Over the past few decades, a variety of 3D printing and nanomanufacturing techniques have emerged with the development of laser technology, CAD techniques, and digital microelectronic devices. Rapid and automatic manufacturing of 3D structures ranging from nanoscale to macroscale has been achieved. The efficiency, flexibility, resolution, and versatility of these 3D printing and nanomanufacturing techniques have generated much excitement in the field of biomedical engineering. AM methods using laser utilize diverse laser sources, materials, and experimental setups. Ultraviolet and near-infrared laser are used to fabricate structures. Donner slide and ribbon are coated by various materials from hydrogel to bioceramics. All structures are designed using CAD layer by layer and printed via laser. These additive manufacturing techniques are applied to a wide range of fields, such as investigation of tumor cell development and progression, regeneration of tissue replacement, and bioactuators, to name a few.
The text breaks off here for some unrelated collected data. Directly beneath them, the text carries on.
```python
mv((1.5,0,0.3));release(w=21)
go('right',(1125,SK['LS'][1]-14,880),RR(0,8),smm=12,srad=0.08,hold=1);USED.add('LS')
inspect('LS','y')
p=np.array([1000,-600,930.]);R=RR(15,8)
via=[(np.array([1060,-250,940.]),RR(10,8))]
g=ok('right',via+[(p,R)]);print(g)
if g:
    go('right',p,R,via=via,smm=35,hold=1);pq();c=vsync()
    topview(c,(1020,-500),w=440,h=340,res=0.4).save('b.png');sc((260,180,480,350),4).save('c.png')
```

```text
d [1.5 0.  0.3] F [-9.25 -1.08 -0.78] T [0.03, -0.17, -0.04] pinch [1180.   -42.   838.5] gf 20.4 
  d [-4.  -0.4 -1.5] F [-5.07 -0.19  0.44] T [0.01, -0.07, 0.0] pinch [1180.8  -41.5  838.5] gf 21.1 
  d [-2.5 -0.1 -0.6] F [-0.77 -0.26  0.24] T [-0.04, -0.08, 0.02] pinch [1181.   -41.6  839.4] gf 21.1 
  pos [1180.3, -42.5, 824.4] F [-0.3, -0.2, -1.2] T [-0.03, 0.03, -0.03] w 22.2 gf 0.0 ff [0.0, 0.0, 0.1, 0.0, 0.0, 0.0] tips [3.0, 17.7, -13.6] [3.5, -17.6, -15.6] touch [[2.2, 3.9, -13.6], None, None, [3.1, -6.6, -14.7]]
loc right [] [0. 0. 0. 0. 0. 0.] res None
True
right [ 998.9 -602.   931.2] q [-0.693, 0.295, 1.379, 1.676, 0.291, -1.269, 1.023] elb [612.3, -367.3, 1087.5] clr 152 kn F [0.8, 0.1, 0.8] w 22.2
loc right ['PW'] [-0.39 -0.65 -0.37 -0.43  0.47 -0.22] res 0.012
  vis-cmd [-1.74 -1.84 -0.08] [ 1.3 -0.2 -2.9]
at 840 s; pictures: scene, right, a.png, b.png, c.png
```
Many have reported biocompatibility, resolution, and efficiency of fabricated scaffolds, as well as good cell viability, proliferation, DNA differentiation, and cell–cell interaction. There is no significant change of phenotype, cell damage, and DNA impairment. Compared with other techniques, such as ink-jet and micropen printing, laser-based AMs provide a versatile approach to tissue or organ printing (Mironov et al., 2009). With more and more biomaterials and cell-lines becoming available, tremendous work has been done to apply and make the best use of these 3D printing techniques in both basic biological research and clinical medicine. For instance, engineered functional tissues have shown great promise for in vitro drug test as well as in vivo transplantation. Medical devices integrated with biomimetic 3D microarchitectures are also revolutionizing traditional healthcare research and industry. While the ultimate goal of 3D printing of functional human organs seems elusive for now, given the limitations of the material, cell-line, and the 3D manufacturing process, the development of 3D bioprinting techniques will continue to expand with potential applications in tissue engineering and regenerative medicine.